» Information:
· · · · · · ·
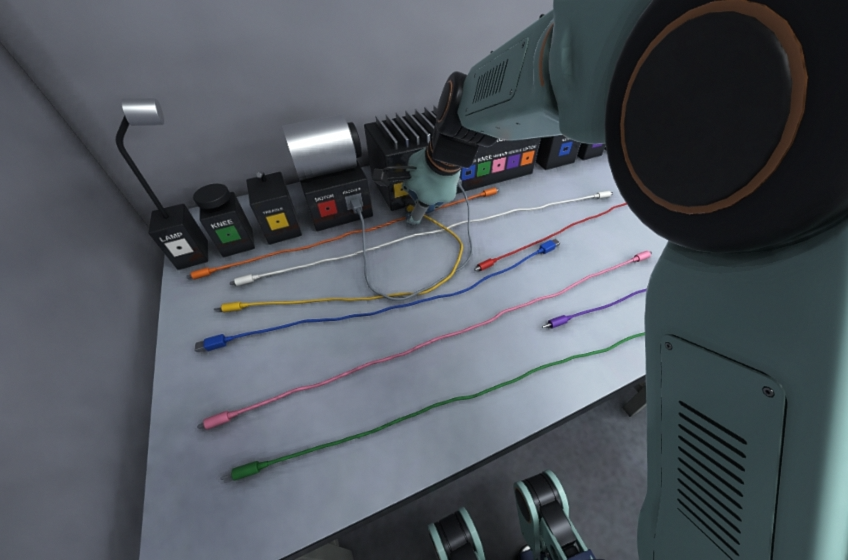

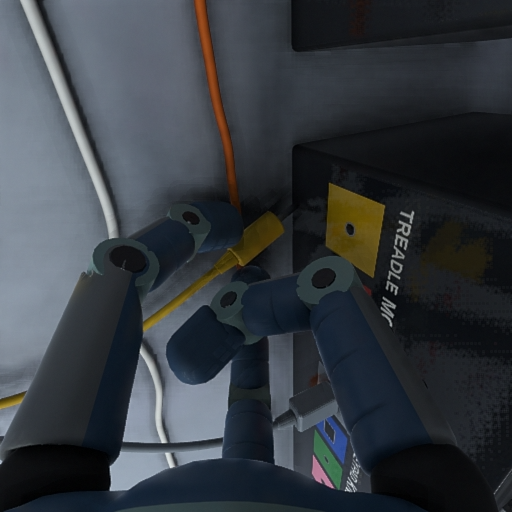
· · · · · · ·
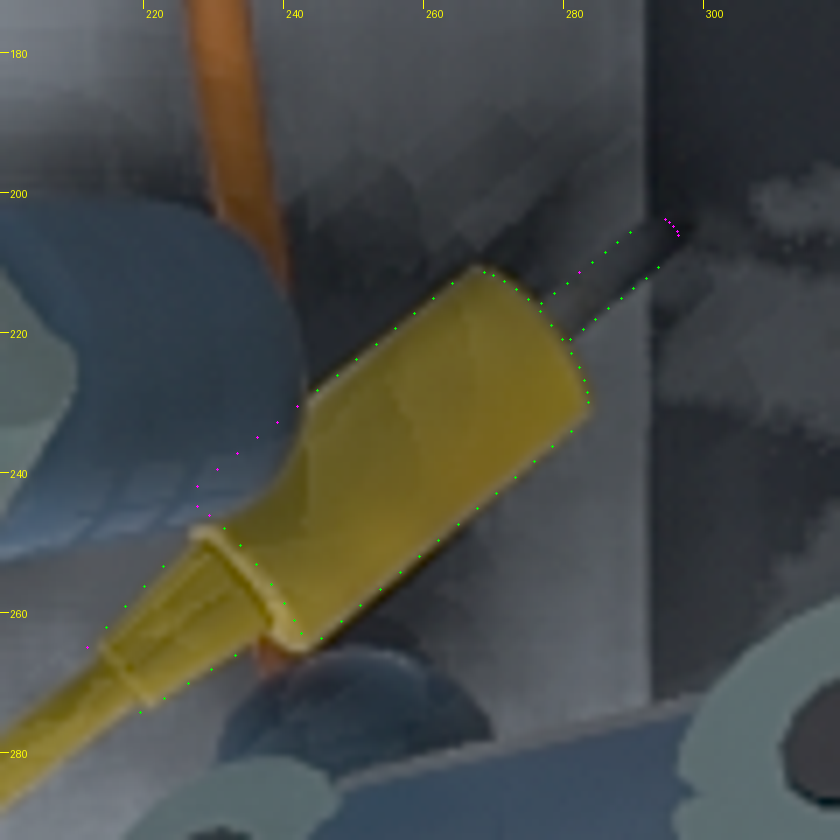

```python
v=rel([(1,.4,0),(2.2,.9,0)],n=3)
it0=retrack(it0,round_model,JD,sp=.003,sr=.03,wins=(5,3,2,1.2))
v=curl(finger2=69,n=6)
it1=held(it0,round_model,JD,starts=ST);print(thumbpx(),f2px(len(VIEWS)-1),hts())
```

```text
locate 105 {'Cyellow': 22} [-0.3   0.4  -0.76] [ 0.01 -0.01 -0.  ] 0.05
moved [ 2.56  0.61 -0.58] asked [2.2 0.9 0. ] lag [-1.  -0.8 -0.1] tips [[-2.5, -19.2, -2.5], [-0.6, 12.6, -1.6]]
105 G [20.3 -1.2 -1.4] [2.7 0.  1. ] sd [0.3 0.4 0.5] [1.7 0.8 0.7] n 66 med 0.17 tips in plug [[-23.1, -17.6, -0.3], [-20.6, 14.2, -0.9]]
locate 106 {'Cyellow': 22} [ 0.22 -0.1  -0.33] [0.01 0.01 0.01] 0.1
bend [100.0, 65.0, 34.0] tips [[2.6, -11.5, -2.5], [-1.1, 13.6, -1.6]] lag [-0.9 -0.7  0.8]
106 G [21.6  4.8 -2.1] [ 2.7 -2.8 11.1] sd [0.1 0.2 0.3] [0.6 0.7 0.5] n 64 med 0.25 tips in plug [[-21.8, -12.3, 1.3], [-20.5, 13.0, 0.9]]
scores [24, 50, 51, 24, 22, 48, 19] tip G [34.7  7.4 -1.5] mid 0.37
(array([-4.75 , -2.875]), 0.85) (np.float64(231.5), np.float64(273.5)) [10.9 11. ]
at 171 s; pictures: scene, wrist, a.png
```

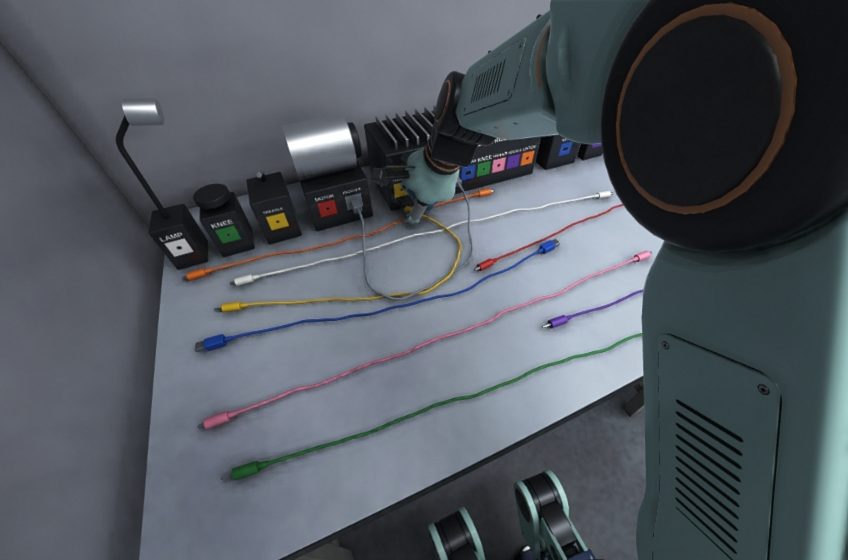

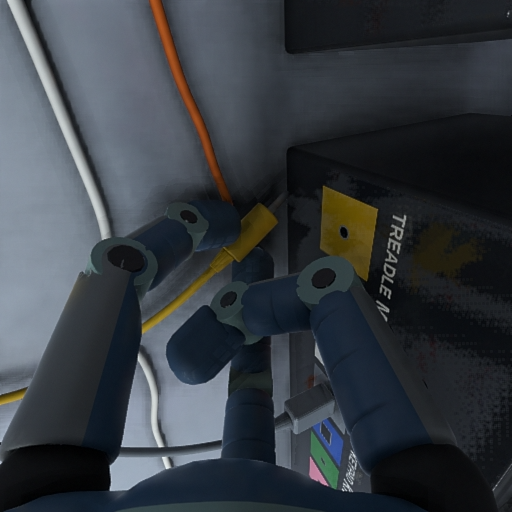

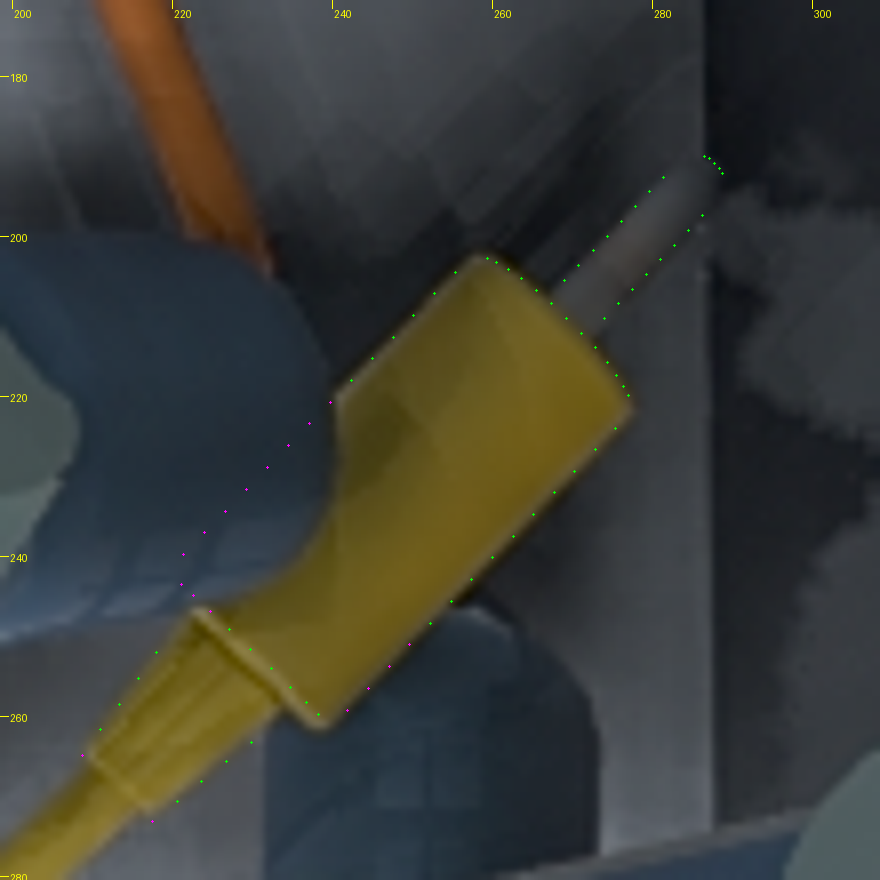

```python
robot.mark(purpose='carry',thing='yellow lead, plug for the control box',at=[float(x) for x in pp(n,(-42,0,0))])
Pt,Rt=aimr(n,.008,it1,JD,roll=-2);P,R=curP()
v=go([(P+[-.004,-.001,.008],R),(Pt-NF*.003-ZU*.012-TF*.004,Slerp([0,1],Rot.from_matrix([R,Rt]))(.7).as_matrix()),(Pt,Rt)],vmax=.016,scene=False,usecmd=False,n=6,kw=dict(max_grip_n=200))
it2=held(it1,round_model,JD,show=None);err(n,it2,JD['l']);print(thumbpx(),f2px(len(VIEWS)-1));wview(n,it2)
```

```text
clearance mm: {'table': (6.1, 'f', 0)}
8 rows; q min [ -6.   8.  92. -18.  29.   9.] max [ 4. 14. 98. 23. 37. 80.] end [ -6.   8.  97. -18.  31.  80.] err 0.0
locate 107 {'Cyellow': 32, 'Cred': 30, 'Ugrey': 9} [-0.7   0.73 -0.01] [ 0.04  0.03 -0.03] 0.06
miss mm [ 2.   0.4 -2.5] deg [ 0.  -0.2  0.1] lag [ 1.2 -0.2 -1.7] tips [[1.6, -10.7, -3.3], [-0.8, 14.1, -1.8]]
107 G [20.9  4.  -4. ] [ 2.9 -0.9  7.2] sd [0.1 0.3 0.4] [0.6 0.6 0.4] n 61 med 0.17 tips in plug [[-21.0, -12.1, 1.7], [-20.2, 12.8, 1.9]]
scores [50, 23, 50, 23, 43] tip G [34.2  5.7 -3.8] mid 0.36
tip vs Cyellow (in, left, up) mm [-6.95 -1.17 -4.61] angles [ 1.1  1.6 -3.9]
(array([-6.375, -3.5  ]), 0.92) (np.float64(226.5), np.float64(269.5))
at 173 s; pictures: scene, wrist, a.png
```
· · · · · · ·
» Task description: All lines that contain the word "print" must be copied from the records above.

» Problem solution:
it1=held(it0,round_model,JD,starts=ST);print(thumbpx(),f2px(len(VIEWS)-1),hts())
it2=held(it1,round_model,JD,show=None);err(n,it2,JD['l']);print(thumbpx(),f2px(len(VIEWS)-1));wview(n,it2)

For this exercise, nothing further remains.